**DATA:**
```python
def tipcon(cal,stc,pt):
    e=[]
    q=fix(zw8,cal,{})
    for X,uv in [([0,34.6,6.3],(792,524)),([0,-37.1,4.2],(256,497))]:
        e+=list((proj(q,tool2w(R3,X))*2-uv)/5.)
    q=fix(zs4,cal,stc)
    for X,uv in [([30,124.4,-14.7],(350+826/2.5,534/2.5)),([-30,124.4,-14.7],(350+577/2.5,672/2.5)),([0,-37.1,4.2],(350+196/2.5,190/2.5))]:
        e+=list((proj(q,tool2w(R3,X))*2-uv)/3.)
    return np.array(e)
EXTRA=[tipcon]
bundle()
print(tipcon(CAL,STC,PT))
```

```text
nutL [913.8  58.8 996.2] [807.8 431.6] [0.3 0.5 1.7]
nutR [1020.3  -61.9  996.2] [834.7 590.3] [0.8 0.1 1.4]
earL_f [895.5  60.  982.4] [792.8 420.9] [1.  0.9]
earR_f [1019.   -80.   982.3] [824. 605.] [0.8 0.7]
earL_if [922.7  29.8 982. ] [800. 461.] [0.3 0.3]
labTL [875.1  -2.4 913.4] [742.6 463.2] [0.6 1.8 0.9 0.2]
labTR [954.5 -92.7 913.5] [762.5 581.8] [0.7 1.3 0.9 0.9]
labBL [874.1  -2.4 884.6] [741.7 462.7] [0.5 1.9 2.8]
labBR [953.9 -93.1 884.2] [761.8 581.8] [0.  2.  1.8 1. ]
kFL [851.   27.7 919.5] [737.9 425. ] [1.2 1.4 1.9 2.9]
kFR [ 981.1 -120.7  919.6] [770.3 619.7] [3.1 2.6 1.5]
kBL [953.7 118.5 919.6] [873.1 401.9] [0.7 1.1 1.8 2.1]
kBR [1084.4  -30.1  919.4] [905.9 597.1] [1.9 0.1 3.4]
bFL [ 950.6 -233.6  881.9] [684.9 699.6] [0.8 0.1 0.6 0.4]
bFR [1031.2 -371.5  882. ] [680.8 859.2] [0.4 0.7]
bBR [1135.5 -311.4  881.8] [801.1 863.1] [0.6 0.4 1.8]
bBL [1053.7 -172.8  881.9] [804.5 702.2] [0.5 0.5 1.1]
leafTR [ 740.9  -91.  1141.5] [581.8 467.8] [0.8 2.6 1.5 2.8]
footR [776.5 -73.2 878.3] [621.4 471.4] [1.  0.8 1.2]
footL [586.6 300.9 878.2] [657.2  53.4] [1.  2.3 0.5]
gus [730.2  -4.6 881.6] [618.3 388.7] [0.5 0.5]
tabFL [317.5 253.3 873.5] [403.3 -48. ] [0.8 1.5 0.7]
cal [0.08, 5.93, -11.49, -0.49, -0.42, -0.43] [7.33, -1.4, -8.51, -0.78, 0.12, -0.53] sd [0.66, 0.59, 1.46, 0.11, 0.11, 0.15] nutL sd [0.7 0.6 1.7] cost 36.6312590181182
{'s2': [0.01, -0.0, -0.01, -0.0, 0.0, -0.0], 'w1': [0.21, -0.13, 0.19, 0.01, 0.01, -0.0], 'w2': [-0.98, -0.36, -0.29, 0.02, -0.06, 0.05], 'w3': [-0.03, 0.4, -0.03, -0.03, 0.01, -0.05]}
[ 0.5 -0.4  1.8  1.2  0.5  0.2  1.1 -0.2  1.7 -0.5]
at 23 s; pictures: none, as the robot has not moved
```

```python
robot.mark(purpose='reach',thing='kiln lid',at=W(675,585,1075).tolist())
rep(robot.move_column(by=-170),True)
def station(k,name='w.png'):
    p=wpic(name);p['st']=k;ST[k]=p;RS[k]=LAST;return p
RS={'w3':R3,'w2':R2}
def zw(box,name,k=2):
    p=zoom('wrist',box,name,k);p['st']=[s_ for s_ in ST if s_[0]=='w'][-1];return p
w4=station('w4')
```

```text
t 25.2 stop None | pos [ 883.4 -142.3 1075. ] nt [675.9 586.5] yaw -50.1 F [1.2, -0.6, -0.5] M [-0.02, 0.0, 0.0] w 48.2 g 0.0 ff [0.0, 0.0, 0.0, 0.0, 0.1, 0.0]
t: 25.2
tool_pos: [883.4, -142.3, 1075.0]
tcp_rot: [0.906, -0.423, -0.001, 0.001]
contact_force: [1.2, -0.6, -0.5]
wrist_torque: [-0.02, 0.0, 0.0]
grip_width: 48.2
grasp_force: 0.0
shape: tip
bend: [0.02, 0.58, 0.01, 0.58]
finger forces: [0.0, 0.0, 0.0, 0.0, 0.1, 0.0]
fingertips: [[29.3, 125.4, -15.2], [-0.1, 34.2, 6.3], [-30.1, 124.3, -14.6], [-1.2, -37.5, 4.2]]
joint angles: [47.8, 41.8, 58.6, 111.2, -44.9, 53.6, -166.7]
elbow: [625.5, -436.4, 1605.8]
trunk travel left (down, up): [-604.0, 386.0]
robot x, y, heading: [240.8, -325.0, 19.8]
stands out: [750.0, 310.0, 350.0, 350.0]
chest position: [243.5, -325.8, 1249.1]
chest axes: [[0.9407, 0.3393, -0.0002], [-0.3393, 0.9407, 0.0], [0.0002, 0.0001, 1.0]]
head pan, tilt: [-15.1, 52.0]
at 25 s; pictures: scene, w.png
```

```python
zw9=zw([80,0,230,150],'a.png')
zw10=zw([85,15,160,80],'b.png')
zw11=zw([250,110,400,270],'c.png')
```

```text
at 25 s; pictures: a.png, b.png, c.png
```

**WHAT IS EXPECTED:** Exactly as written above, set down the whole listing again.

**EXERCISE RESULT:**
```python
def tipcon(cal,stc,pt):
    e=[]
    q=fix(zw8,cal,{})
    for X,uv in [([0,34.6,6.3],(792,524)),([0,-37.1,4.2],(256,497))]:
        e+=list((proj(q,tool2w(R3,X))*2-uv)/5.)
    q=fix(zs4,cal,stc)
    for X,uv in [([30,124.4,-14.7],(350+826/2.5,534/2.5)),([-30,124.4,-14.7],(350+577/2.5,672/2.5)),([0,-37.1,4.2],(350+196/2.5,190/2.5))]:
        e+=list((proj(q,tool2w(R3,X))*2-uv)/3.)
    return np.array(e)
EXTRA=[tipcon]
bundle()
print(tipcon(CAL,STC,PT))
```

```text
nutL [913.8  58.8 996.2] [807.8 431.6] [0.3 0.5 1.7]
nutR [1020.3  -61.9  996.2] [834.7 590.3] [0.8 0.1 1.4]
earL_f [895.5  60.  982.4] [792.8 420.9] [1.  0.9]
earR_f [1019.   -80.   982.3] [824. 605.] [0.8 0.7]
earL_if [922.7  29.8 982. ] [800. 461.] [0.3 0.3]
labTL [875.1  -2.4 913.4] [742.6 463.2] [0.6 1.8 0.9 0.2]
labTR [954.5 -92.7 913.5] [762.5 581.8] [0.7 1.3 0.9 0.9]
labBL [874.1  -2.4 884.6] [741.7 462.7] [0.5 1.9 2.8]
labBR [953.9 -93.1 884.2] [761.8 581.8] [0.  2.  1.8 1. ]
kFL [851.   27.7 919.5] [737.9 425. ] [1.2 1.4 1.9 2.9]
kFR [ 981.1 -120.7  919.6] [770.3 619.7] [3.1 2.6 1.5]
kBL [953.7 118.5 919.6] [873.1 401.9] [0.7 1.1 1.8 2.1]
kBR [1084.4  -30.1  919.4] [905.9 597.1] [1.9 0.1 3.4]
bFL [ 950.6 -233.6  881.9] [684.9 699.6] [0.8 0.1 0.6 0.4]
bFR [1031.2 -371.5  882. ] [680.8 859.2] [0.4 0.7]
bBR [1135.5 -311.4  881.8] [801.1 863.1] [0.6 0.4 1.8]
bBL [1053.7 -172.8  881.9] [804.5 702.2] [0.5 0.5 1.1]
leafTR [ 740.9  -91.  1141.5] [581.8 467.8] [0.8 2.6 1.5 2.8]
footR [776.5 -73.2 878.3] [621.4 471.4] [1.  0.8 1.2]
footL [586.6 300.9 878.2] [657.2  53.4] [1.  2.3 0.5]
gus [730.2  -4.6 881.6] [618.3 388.7] [0.5 0.5]
tabFL [317.5 253.3 873.5] [403.3 -48. ] [0.8 1.5 0.7]
cal [0.08, 5.93, -11.49, -0.49, -0.42, -0.43] [7.33, -1.4, -8.51, -0.78, 0.12, -0.53] sd [0.66, 0.59, 1.46, 0.11, 0.11, 0.15] nutL sd [0.7 0.6 1.7] cost 36.6312590181182
{'s2': [0.01, -0.0, -0.01, -0.0, 0.0, -0.0], 'w1': [0.21, -0.13, 0.19, 0.01, 0.01, -0.0], 'w2': [-0.98, -0.36, -0.29, 0.02, -0.06, 0.05], 'w3': [-0.03, 0.4, -0.03, -0.03, 0.01, -0.05]}
[ 0.5 -0.4  1.8  1.2  0.5  0.2  1.1 -0.2  1.7 -0.5]
at 23 s; pictures: none, as the robot has not moved
```

```python
robot.mark(purpose='reach',thing='kiln lid',at=W(675,585,1075).tolist())
rep(robot.move_column(by=-170),True)
def station(k,name='w.png'):
    p=wpic(name);p['st']=k;ST[k]=p;RS[k]=LAST;return p
RS={'w3':R3,'w2':R2}
def zw(box,name,k=2):
    p=zoom('wrist',box,name,k);p['st']=[s_ for s_ in ST if s_[0]=='w'][-1];return p
w4=station('w4')
```

```text
t 25.2 stop None | pos [ 883.4 -142.3 1075. ] nt [675.9 586.5] yaw -50.1 F [1.2, -0.6, -0.5] M [-0.02, 0.0, 0.0] w 48.2 g 0.0 ff [0.0, 0.0, 0.0, 0.0, 0.1, 0.0]
t: 25.2
tool_pos: [883.4, -142.3, 1075.0]
tcp_rot: [0.906, -0.423, -0.001, 0.001]
contact_force: [1.2, -0.6, -0.5]
wrist_torque: [-0.02, 0.0, 0.0]
grip_width: 48.2
grasp_force: 0.0
shape: tip
bend: [0.02, 0.58, 0.01, 0.58]
finger forces: [0.0, 0.0, 0.0, 0.0, 0.1, 0.0]
fingertips: [[29.3, 125.4, -15.2], [-0.1, 34.2, 6.3], [-30.1, 124.3, -14.6], [-1.2, -37.5, 4.2]]
joint angles: [47.8, 41.8, 58.6, 111.2, -44.9, 53.6, -166.7]
elbow: [625.5, -436.4, 1605.8]
trunk travel left (down, up): [-604.0, 386.0]
robot x, y, heading: [240.8, -325.0, 19.8]
stands out: [750.0, 310.0, 350.0, 350.0]
chest position: [243.5, -325.8, 1249.1]
chest axes: [[0.9407, 0.3393, -0.0002], [-0.3393, 0.9407, 0.0], [0.0002, 0.0001, 1.0]]
head pan, tilt: [-15.1, 52.0]
at 25 s; pictures: scene, w.png
```

```python
zw9=zw([80,0,230,150],'a.png')
zw10=zw([85,15,160,80],'b.png')
zw11=zw([250,110,400,270],'c.png')
```

```text
at 25 s; pictures: a.png, b.png, c.png
```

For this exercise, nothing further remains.